Вот при каких обстоятельствах был принят в колхоз Яков Твер-сков-Соловей. Остается лишь добавить, что, против ожидания, он сделался чуть ли не самым дисциплинированным работником. В тот же день быстро вернулся в село, а через час уже был со своей буренкой у комбайна. На собственной корове отвозил зерно не только на ток, но и в район, на элеватор, исполняя наряд по хлебосдаче, – о, сколько раз видели Якова, мыкавшего горе на хлябях осенних дорог по пути в Баланду, сколько матюков преотборнейших выслушала от него буренка, сколько проклятий отправил Соловей в небеса господу богу и в адрес анафемы Гитлера, – выругивался по дороге туда и обратно настолько, что для односельчан крепких слов у него уже не оставалось, исчерпывался великий матерщинник до самого донышка и возвращался домой смирнее самого смирного, даже к жене собственной не придирался, к вящему ее удивлению. Женщины, которые отвозили на быках хлеб часто в одном обозе с Яковом, по-настоящему-то оценили этого человека лишь теперь, в особенно горькую и для страны и для них, главных ее работниц, годину, – не будь его рядом с ними, наплакались бы они еще больше: колесо ли спадет с оси у фуры, поломается ли ярмо либо дышло, а он, Яков, тут как тут – оттолкнет грубо (по-иному он не мог) готовую разреветься бабенку в сторону, высвободит бычьи потертые шеи из-под ярма и в несколько минут поправит дело, подкинет счастливую донельзя на возок, пришлепнув лапищей под зад, и, поругиваясь потихоньку, вернется к своей телеге, где его ожидает буренка. Так и «провоевал» с бабами всю войну, а когда она, проклятущая, закончилась, окончил свое пребывание на этой грешной земле и Яков Тверсков-Соловей. Спел и он свою песню. Пускай была не соловьиной та песня, но она все-таки была, ни на чью другую не похожая, – как знать, может, этим-то прежде всего и дорога она людям, сохранившим до нынешних дней память о Якове Соловье…

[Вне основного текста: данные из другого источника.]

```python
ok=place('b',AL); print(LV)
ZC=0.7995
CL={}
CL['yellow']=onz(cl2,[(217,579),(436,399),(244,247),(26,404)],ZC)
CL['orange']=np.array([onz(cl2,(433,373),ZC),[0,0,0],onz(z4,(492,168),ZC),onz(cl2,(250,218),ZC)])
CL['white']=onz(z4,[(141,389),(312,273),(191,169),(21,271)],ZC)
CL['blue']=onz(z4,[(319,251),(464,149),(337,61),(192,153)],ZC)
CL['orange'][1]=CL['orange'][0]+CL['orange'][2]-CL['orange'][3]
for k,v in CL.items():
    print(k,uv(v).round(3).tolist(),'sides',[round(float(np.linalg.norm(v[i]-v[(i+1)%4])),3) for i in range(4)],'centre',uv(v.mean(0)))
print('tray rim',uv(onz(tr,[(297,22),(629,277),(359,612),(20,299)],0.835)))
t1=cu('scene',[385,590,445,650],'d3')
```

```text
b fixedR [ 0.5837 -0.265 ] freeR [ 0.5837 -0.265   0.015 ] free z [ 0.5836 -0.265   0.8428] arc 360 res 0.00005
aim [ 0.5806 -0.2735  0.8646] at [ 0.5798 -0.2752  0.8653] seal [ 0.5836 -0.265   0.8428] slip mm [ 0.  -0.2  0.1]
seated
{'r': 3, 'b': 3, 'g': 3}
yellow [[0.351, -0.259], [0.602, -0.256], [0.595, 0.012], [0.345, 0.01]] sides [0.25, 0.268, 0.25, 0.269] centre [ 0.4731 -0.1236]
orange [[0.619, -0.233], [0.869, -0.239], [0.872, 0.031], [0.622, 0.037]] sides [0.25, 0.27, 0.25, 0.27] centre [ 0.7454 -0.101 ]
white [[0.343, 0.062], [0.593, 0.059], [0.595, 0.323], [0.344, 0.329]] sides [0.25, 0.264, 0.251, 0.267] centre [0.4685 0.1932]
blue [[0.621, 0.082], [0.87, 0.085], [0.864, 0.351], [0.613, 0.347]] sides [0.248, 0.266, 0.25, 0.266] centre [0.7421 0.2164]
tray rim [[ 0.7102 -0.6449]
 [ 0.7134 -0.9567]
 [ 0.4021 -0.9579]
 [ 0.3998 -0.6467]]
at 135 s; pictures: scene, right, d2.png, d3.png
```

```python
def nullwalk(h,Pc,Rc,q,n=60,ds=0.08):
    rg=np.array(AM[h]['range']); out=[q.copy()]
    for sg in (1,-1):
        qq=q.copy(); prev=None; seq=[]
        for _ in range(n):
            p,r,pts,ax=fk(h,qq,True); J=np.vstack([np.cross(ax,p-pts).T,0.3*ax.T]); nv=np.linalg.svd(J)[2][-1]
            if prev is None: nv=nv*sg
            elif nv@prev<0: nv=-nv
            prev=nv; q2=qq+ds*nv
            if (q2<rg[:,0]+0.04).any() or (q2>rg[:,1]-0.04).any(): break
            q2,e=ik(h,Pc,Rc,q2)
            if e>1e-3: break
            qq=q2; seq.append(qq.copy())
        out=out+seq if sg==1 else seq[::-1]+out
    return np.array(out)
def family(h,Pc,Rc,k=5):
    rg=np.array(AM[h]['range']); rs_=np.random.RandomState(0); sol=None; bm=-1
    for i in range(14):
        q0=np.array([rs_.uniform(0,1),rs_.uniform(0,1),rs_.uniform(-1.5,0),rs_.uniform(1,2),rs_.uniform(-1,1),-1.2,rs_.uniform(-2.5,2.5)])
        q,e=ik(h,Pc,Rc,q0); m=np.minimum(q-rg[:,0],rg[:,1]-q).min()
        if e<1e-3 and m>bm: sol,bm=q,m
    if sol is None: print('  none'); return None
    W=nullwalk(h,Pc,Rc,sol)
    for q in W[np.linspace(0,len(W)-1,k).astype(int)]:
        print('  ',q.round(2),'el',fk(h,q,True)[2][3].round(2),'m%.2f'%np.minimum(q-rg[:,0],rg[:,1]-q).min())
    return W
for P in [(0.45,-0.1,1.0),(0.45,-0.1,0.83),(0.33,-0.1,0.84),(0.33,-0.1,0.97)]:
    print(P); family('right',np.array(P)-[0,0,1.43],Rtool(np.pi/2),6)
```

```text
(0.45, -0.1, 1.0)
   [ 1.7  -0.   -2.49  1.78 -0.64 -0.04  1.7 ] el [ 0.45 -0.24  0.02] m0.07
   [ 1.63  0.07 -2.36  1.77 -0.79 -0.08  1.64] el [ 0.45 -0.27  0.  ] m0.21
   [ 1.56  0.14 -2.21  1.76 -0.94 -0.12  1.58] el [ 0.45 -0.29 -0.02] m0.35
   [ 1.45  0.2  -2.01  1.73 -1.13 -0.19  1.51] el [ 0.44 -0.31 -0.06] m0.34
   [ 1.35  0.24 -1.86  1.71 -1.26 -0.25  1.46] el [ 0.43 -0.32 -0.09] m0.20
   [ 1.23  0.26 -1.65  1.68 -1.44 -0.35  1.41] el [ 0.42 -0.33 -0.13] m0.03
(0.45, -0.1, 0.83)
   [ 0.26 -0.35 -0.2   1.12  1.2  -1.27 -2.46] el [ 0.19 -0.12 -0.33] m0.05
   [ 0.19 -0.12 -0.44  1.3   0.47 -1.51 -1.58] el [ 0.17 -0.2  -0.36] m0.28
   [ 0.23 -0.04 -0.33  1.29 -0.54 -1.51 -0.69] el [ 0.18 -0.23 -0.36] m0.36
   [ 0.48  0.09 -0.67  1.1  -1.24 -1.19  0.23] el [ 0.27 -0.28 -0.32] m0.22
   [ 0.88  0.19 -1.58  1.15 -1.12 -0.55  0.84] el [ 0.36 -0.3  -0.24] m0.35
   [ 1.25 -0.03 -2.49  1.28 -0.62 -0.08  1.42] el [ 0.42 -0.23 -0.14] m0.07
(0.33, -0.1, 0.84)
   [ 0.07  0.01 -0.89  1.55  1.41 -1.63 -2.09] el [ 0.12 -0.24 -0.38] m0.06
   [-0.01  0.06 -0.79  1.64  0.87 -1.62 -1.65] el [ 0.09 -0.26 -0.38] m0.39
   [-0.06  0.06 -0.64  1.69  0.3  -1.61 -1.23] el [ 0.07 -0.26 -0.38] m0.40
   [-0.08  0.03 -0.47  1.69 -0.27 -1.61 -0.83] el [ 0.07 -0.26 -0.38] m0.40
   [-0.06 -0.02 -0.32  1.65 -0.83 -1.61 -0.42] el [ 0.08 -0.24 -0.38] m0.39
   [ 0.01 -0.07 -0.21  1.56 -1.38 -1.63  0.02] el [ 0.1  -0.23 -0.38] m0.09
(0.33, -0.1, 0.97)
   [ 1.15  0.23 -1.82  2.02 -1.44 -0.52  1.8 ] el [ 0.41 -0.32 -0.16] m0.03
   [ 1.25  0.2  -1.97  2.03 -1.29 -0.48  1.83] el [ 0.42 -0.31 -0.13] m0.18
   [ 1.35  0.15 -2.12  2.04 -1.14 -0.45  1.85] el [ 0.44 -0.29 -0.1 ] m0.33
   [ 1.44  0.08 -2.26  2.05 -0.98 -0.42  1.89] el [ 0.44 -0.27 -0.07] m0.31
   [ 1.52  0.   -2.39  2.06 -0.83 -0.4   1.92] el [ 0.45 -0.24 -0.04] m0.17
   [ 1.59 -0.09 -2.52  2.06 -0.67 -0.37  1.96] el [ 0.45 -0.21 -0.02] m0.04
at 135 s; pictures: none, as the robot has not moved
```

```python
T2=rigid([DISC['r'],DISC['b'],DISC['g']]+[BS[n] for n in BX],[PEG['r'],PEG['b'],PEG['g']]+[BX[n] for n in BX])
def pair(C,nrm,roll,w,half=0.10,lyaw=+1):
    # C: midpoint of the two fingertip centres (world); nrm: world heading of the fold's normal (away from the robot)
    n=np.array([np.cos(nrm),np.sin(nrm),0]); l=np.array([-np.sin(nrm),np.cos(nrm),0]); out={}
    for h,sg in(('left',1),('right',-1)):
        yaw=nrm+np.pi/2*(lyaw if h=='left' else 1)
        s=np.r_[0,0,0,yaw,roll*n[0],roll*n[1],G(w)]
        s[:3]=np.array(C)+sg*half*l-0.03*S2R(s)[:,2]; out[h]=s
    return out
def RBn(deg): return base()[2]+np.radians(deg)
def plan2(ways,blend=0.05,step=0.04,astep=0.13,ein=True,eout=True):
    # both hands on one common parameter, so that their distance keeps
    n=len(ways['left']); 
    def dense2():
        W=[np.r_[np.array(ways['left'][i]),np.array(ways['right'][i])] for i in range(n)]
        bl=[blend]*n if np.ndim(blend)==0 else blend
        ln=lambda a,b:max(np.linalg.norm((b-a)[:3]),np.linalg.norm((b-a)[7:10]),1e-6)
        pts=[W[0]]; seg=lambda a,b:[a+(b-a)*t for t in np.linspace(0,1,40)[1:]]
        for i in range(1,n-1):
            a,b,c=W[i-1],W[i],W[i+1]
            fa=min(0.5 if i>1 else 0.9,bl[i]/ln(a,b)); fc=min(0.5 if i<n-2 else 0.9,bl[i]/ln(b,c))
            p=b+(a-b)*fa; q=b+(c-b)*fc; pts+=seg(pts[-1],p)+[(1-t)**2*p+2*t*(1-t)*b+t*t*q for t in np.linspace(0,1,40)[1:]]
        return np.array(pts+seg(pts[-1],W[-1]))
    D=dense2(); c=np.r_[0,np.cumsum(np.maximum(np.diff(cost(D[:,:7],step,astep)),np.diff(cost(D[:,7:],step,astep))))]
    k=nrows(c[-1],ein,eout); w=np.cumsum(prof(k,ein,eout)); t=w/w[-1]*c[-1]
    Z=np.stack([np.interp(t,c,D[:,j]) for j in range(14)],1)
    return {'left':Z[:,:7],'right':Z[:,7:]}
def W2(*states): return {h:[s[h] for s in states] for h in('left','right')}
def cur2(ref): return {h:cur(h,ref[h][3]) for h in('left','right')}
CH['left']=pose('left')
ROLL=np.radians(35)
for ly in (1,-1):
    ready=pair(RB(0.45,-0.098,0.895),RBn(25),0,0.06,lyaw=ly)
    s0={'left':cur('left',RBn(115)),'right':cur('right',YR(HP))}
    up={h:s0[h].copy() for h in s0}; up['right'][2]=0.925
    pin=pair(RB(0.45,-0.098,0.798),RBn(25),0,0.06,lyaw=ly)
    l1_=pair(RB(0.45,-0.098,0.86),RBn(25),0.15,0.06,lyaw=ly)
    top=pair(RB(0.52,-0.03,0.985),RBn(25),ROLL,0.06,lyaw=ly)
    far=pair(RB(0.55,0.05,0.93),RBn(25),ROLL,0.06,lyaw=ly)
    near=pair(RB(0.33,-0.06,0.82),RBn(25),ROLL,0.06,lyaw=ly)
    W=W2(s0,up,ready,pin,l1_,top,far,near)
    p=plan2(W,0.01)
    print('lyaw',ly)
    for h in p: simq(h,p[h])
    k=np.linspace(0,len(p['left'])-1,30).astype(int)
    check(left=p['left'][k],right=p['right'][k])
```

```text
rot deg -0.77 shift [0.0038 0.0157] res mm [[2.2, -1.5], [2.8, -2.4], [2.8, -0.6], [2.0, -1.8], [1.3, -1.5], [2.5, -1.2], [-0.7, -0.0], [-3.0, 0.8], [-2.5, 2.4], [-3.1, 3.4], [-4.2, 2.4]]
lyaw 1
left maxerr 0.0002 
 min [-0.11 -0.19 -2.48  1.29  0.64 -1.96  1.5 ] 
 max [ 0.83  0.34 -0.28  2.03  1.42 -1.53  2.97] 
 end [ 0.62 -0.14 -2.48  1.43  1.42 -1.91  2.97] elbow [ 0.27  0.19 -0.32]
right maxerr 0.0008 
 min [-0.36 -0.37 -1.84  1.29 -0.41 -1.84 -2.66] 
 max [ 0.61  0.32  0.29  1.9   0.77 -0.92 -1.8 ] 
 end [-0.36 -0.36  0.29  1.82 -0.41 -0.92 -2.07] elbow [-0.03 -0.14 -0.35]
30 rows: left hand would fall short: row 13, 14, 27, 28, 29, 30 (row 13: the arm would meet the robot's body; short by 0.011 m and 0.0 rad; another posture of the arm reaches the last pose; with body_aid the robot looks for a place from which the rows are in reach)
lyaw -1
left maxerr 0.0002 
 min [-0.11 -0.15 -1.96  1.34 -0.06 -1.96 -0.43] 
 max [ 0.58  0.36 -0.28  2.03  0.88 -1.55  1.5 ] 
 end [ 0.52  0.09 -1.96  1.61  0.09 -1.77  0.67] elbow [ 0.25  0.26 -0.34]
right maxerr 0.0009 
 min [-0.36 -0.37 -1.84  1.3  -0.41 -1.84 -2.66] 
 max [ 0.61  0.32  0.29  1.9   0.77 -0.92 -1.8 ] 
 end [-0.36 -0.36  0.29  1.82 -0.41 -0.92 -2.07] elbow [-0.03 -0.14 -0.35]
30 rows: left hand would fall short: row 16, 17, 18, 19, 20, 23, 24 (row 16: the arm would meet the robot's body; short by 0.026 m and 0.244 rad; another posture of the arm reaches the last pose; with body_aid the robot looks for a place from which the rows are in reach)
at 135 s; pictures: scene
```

Встреча с ним по пути к Ленькиному «Катерпиллеру» оказалась и для нас с Ванькой памятной, но она была тогда не последней. Приблизившись к Большому мару, мы увидели, как из-за него вывернулся и со всех ног поскакал под гору, минуя нас, не кто иной, как Самонька (я-то знал, что брат не прекращал дружбы с ним и что долговязый этот детинушка был у Леньки прицепщиком на смену с Федором Жуковым); что бы там могло произойти такого, что заставило Самоньку удариться в бега? Проводив его глазами до конопляников и посмотрев друг на друга в недоумении, мы заторопились к трактору, чтобы оказаться наконец у цели нашего путешествия, а заодно и выяснить, что же там случилось с Самонькой. К моменту нашего прихода «Катерпиллер» подполз к кургану и остановился, чтобы напиться воды и остудить свое распаленное могучее стальное тело. Ленька, лишившись (явно по своему почину) помощника, направлялся к водовозной бочке с помятым ведром сам. Ванька охотно вырвал у него ведро из рук и в минуту вернулся к трактору с водой. Ленька не глушил мотора, и тот на малых оборотах вращал все сочленения отдыхающей от тяжкой работы машины.